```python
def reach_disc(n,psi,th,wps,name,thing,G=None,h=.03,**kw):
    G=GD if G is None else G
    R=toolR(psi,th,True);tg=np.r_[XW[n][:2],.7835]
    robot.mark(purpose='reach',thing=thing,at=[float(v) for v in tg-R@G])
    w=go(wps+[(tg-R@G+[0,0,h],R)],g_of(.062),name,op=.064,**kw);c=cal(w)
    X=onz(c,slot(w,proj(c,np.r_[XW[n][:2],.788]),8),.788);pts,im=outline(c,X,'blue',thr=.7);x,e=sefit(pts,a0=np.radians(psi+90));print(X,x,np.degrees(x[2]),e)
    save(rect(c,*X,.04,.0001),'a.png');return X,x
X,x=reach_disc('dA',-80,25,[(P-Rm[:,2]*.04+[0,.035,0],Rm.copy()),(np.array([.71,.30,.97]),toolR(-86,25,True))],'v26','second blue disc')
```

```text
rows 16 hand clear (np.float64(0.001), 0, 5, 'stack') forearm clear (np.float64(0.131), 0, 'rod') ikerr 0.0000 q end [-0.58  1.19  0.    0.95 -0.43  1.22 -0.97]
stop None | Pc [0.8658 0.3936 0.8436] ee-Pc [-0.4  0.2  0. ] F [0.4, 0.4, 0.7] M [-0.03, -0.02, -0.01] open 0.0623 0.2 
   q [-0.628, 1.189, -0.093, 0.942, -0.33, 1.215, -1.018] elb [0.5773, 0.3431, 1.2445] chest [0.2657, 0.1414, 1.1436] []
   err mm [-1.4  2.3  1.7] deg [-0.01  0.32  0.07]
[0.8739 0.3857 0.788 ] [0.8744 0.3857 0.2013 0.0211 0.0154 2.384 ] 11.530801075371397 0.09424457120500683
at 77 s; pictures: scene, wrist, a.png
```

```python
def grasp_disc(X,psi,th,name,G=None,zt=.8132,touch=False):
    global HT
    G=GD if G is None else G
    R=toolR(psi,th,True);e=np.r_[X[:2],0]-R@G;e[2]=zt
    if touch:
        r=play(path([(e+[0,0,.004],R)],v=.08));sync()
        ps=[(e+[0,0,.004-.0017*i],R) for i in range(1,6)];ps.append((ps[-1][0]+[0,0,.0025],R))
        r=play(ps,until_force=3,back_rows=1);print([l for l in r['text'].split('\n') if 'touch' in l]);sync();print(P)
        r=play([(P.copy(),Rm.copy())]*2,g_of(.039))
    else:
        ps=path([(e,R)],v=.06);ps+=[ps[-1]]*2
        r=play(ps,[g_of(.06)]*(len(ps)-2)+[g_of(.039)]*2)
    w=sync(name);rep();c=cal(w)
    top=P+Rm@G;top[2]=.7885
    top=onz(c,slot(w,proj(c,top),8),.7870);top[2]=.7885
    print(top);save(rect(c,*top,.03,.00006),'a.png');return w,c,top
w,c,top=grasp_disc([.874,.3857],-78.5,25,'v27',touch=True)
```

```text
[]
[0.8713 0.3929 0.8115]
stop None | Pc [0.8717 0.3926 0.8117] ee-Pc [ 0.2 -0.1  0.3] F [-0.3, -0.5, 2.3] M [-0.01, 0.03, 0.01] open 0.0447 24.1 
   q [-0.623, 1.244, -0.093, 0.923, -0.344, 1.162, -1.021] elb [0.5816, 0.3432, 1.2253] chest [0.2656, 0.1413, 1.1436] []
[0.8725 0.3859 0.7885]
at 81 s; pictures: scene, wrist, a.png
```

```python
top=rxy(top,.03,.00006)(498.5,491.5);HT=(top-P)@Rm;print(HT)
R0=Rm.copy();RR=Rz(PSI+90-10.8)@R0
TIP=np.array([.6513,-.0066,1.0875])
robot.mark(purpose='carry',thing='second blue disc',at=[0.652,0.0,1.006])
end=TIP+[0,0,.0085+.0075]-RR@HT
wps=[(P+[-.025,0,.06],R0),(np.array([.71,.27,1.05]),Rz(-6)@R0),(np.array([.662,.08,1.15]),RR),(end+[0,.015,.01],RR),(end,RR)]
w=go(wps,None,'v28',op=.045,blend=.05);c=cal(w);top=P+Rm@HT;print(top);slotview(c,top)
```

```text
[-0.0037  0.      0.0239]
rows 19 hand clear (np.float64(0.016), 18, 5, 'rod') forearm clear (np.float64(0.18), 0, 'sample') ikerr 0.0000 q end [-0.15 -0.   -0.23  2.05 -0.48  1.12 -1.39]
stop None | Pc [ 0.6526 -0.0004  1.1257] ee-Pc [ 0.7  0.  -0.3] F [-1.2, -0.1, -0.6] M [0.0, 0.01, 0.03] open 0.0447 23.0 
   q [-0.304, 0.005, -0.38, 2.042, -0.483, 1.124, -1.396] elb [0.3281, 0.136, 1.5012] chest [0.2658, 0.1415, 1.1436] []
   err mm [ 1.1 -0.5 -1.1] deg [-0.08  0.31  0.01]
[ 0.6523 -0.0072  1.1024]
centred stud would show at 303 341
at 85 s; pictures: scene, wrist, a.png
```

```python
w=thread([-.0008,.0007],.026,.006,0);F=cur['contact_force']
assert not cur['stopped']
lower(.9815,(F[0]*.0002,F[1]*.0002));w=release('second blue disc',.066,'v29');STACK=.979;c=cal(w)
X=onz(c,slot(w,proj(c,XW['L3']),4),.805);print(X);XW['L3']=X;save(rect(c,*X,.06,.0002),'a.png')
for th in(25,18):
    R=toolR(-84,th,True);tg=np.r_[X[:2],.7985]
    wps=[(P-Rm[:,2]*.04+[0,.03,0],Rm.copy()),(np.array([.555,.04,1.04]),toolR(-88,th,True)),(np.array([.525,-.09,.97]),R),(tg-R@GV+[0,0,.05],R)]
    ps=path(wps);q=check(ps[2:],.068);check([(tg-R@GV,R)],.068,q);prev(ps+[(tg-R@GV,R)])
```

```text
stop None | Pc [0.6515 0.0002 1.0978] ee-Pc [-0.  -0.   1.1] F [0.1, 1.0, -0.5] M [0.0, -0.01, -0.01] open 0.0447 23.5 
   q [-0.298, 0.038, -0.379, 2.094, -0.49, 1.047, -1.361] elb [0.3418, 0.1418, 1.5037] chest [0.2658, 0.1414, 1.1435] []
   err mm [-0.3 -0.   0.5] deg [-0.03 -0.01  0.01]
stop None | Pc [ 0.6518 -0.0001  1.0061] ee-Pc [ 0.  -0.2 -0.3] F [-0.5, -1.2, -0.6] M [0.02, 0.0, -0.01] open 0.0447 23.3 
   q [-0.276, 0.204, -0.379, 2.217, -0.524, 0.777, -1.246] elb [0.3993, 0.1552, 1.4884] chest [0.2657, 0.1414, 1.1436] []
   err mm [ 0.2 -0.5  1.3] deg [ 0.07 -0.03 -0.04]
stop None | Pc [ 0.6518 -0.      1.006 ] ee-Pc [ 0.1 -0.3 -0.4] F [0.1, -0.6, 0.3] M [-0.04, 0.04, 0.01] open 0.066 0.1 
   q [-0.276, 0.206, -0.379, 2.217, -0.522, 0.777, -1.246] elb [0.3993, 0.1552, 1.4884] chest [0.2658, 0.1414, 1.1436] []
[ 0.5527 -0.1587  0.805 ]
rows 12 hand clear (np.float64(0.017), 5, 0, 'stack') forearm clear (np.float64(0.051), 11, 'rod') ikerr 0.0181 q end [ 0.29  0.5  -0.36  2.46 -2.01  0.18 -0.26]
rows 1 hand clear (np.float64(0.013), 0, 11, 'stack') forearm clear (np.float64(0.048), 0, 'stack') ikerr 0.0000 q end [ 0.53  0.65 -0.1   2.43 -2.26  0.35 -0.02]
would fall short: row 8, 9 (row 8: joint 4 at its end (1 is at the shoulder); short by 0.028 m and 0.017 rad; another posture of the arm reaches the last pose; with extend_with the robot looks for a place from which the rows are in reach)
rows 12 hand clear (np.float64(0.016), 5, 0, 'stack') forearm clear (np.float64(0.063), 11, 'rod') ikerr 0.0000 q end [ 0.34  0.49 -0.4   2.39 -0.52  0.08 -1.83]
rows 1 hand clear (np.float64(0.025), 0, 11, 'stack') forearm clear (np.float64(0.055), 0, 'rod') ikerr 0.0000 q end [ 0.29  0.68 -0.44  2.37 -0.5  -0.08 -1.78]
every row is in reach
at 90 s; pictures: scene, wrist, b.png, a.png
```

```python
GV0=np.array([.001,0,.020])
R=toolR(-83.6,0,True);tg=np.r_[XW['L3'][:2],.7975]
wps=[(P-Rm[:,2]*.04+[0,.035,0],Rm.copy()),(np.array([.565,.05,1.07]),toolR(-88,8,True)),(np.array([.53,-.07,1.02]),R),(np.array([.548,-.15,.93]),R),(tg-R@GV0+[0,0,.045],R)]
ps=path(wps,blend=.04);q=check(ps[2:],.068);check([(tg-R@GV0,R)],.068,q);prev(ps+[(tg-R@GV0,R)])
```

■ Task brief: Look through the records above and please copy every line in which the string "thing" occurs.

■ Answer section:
def reach_disc(n,psi,th,wps,name,thing,G=None,h=.03,**kw):
    robot.mark(purpose='reach',thing=thing,at=[float(v) for v in tg-R@G])
robot.mark(purpose='carry',thing='second blue disc',at=[0.652,0.0,1.006])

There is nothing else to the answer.